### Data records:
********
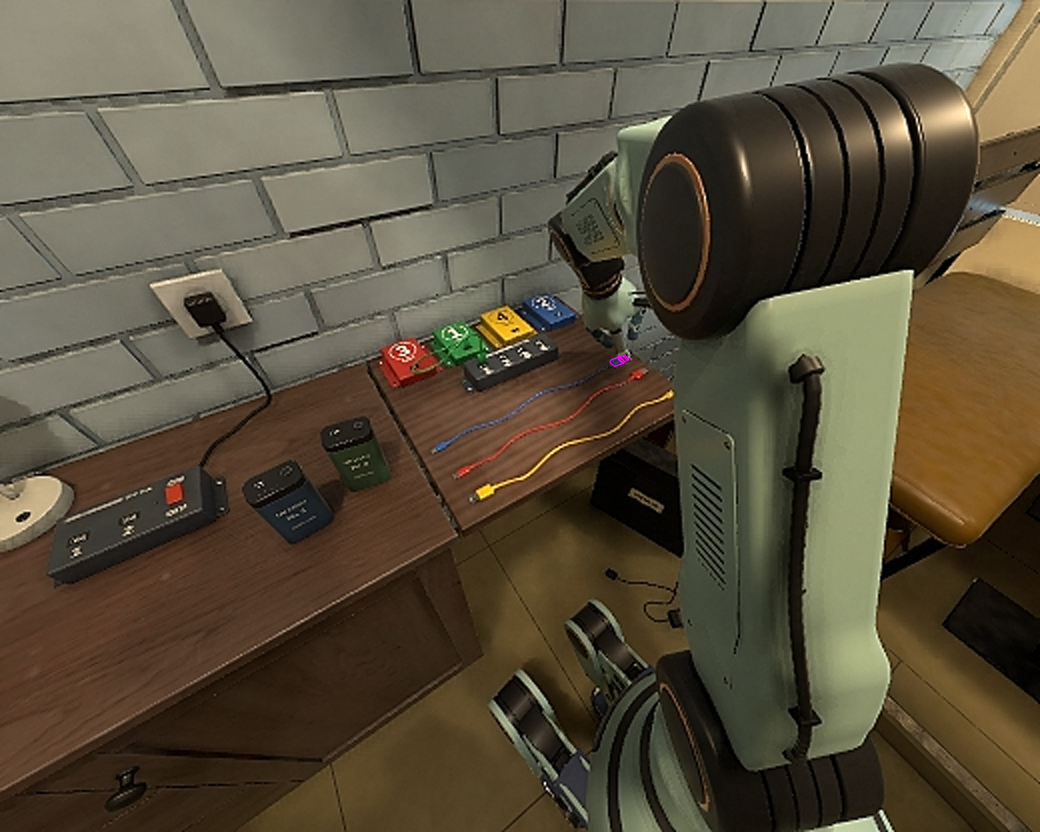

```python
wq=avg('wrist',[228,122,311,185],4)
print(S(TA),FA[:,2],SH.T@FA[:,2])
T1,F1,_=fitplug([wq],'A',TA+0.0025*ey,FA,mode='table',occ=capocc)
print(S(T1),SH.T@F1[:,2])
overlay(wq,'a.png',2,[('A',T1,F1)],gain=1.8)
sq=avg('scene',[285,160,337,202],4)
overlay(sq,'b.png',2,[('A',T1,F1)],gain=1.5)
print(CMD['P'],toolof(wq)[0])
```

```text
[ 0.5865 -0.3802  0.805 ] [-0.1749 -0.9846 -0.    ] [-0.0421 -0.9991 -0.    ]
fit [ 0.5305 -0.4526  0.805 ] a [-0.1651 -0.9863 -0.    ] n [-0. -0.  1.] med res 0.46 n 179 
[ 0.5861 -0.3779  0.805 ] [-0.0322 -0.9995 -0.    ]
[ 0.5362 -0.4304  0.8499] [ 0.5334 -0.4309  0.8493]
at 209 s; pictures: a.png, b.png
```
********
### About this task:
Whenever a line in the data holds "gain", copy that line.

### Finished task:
overlay(wq,'a.png',2,[('A',T1,F1)],gain=1.8)
overlay(sq,'b.png',2,[('A',T1,F1)],gain=1.5)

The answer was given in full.